Features of the terrain around the glacier include:

===Coombs Hills===
.
An area of broken and largely snow-free hills and valleys between the Odell Glacier and Cambridge Glacier.
Discovered in 1957 by the New Zealand Northern Survey Party of the Commonwealth Trans-Antarctic Expedition (CTAE) (1956-58) and named by them for Doug Coombs, professor of geology at the University of Otago, New Zealand, who assisted the expedition in obtaining essential petrological equipment.

===Navarro Ridge===

A 3.5 nmi long ridge that extends from the Coombs Hills southeastward to the west side of Cambridge Glacier. The central peak of the ridge rises to 2100 m.

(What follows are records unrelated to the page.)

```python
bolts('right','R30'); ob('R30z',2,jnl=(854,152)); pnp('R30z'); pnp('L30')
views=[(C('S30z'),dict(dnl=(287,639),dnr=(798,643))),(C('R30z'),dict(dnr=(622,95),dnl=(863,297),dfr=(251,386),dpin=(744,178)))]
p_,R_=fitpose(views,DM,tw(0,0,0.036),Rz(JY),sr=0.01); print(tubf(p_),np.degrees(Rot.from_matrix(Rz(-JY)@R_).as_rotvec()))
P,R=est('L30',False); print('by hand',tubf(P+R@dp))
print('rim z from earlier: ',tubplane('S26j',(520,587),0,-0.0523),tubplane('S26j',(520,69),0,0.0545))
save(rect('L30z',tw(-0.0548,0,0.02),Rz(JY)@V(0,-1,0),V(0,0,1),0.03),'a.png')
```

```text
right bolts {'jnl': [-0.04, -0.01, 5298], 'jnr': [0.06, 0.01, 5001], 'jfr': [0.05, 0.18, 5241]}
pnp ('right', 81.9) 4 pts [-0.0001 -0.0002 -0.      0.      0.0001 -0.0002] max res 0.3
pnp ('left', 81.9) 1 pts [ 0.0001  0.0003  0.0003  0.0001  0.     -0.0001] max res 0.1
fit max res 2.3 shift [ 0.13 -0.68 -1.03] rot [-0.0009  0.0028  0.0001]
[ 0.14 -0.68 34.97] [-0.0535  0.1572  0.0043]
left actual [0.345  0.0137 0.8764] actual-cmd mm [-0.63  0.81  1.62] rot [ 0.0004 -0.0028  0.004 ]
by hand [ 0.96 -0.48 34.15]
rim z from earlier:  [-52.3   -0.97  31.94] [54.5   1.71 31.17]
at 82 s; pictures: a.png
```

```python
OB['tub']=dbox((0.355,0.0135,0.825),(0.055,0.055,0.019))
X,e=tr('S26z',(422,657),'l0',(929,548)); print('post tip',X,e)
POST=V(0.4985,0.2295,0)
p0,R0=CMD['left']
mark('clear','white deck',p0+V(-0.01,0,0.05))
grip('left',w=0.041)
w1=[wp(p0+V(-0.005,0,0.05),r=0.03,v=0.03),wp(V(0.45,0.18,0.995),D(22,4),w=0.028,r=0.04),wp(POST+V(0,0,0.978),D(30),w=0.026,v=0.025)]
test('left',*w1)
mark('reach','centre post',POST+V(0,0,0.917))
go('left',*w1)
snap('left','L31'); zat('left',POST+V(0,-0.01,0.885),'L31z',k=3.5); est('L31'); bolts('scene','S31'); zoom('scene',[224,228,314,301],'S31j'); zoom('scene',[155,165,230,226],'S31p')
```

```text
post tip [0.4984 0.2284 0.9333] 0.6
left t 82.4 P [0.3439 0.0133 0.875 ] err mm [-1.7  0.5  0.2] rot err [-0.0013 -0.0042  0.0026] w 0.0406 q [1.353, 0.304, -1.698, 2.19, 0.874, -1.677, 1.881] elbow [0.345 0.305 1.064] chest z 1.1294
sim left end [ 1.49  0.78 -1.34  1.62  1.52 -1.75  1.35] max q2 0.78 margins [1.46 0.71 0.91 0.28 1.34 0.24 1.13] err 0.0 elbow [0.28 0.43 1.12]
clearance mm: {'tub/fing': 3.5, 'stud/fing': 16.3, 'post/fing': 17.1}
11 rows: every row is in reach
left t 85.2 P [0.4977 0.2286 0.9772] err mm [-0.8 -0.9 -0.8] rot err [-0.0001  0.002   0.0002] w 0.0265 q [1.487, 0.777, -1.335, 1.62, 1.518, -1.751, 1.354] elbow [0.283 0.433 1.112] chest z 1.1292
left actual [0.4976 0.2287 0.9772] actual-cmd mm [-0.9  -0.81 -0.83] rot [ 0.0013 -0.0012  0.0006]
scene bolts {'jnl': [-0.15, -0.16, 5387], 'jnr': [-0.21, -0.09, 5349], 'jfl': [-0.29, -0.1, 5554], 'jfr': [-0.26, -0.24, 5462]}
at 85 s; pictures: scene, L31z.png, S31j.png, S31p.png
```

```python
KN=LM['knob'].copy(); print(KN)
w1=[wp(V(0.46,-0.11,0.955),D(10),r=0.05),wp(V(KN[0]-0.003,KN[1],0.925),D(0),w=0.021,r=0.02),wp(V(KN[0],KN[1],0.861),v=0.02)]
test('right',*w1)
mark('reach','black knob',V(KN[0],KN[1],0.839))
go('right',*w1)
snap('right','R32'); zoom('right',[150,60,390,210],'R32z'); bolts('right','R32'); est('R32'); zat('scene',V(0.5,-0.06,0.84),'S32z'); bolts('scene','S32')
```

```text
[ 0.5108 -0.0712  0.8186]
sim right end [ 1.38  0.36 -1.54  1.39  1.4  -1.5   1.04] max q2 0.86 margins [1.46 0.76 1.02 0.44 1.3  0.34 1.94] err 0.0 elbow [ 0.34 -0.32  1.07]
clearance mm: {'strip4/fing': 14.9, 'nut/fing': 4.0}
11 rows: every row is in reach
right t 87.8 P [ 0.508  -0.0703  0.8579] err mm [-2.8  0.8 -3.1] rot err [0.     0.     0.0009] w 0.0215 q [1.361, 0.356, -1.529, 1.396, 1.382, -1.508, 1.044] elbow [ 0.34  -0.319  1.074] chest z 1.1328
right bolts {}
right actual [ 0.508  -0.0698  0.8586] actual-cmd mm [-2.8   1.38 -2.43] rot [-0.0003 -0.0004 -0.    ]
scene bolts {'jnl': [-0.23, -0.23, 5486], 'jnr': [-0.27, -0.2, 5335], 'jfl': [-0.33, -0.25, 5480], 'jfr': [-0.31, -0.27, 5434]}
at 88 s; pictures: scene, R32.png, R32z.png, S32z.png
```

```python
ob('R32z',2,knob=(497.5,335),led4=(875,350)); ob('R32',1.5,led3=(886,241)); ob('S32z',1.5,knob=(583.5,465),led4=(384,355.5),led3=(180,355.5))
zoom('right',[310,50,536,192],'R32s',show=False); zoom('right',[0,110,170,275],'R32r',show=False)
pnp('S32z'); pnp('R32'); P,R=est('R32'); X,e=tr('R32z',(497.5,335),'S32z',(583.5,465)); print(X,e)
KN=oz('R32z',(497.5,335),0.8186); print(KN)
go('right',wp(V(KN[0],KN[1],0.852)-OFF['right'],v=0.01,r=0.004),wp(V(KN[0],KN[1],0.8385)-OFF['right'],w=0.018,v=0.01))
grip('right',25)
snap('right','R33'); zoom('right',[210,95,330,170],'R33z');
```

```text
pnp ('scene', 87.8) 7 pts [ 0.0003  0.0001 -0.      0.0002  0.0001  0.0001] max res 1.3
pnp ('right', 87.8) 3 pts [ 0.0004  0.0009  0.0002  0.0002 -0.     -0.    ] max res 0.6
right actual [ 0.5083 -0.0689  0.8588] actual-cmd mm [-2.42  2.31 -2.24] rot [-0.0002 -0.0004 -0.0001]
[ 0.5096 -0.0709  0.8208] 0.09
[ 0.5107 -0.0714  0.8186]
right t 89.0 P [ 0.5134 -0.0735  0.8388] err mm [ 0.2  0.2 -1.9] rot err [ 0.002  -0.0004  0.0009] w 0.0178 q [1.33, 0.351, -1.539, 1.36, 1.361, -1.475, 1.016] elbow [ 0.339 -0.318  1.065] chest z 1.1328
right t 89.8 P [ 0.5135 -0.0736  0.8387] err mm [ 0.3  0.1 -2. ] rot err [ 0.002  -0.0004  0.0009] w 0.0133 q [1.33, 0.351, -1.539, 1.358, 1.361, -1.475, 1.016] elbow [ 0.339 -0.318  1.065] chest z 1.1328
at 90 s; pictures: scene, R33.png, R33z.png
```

It was named by the Advisory Committee on Antarctic Names in 2008 after members of the Navarro family who carried on support activities for the US Antarctic Program at the McMurdo, South Pole and Palmer Stations in the period 1989 to 2008: Kenneth Navarro, Palmer Station logistics supervisor who worked for 18 summer and four winter seasons at the three stations; Kenneth's wife Carol Gould Navarro, engaged in logistics and administration at Palmer and McMurdo for five summers and four winters; his sister Suzanne McCullough Navarro, a cook at McMurdo for four summers and one winter; his brother Steven Navarro, carpenter at Palmer and McMurdo for three summers and one winter; Kenneth and Carol's sons, Eliot Gould and Tyler Gould, also worked a few seasons in Antarctica.

===Mount Brooke===
.
A large isolated mountain, 2,675 m high, standing 17 nmi northwest of Mount Gran and dominating the area near the heads of Mackay Glacier and Mawson Glacier.
Named for Lieutenant Commander F.R. Brooke, Royal Navy, leader of the 1957 New Zealand Northern Survey Party of the CTAE, 1956-58.

===Hall Rock===
.
A large rock located 2 nmi northwest of Carapace Nunatak at the edge of the Antarctic Plateau.
Named by the United States Advisory Committee on Antarctic Names (US-ACAN) for geologist Bradford A. Hall who, with Harold W. Borns, did research on the so-called Mawson Tillite in this vicinity, 1968-69.

===Brandau Rocks===
.
Rock exposures 0.5 nmi west of Carapace Nunatak.
Reconnoitered by the New Zealand Antarctic Research Programme (NZARP) Allan Hills Expedition (1964), who named the rocks for Lieutenant Commander James F. Brandau, United States Navy, helicopter pilot who made a difficult rescue flight to evacuate an injured member of the expedition.

===Carapace Nunatak===

.
A prominent isolated nunatak, the most westerly near the head of Mackay Glacier, standing 8 nmi southwest of Mount Brooke where it is visible for a considerable distance from many directions.
So named by the New Zealand party of the CTAE (1956-58) because of the carapaces of small crustaceans found in the rocks.